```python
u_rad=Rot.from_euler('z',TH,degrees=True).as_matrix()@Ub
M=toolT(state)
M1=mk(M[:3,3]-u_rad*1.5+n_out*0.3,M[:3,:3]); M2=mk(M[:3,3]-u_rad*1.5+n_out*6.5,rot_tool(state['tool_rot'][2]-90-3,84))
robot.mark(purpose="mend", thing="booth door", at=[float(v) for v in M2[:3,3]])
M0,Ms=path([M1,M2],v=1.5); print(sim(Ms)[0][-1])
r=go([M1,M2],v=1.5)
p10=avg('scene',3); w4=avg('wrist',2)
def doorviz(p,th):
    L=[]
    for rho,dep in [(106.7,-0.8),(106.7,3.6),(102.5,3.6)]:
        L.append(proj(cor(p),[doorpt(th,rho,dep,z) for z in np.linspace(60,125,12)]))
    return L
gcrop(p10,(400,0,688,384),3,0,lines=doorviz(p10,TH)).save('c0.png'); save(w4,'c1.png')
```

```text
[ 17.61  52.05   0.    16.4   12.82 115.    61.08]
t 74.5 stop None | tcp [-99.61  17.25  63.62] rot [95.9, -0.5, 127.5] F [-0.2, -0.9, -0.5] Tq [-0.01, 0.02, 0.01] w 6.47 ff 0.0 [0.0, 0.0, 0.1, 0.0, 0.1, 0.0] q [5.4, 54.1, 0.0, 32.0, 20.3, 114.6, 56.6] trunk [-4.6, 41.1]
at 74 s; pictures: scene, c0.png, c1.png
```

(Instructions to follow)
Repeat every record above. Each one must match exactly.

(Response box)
```python
u_rad=Rot.from_euler('z',TH,degrees=True).as_matrix()@Ub
M=toolT(state)
M1=mk(M[:3,3]-u_rad*1.5+n_out*0.3,M[:3,:3]); M2=mk(M[:3,3]-u_rad*1.5+n_out*6.5,rot_tool(state['tool_rot'][2]-90-3,84))
robot.mark(purpose="mend", thing="booth door", at=[float(v) for v in M2[:3,3]])
M0,Ms=path([M1,M2],v=1.5); print(sim(Ms)[0][-1])
r=go([M1,M2],v=1.5)
p10=avg('scene',3); w4=avg('wrist',2)
def doorviz(p,th):
    L=[]
    for rho,dep in [(106.7,-0.8),(106.7,3.6),(102.5,3.6)]:
        L.append(proj(cor(p),[doorpt(th,rho,dep,z) for z in np.linspace(60,125,12)]))
    return L
gcrop(p10,(400,0,688,384),3,0,lines=doorviz(p10,TH)).save('c0.png'); save(w4,'c1.png')
```

```text
[ 17.61  52.05   0.    16.4   12.82 115.    61.08]
t 74.5 stop None | tcp [-99.61  17.25  63.62] rot [95.9, -0.5, 127.5] F [-0.2, -0.9, -0.5] Tq [-0.01, 0.02, 0.01] w 6.47 ff 0.0 [0.0, 0.0, 0.1, 0.0, 0.1, 0.0] q [5.4, 54.1, 0.0, 32.0, 20.3, 114.6, 56.6] trunk [-4.6, 41.1]
at 74 s; pictures: scene, c0.png, c1.png
```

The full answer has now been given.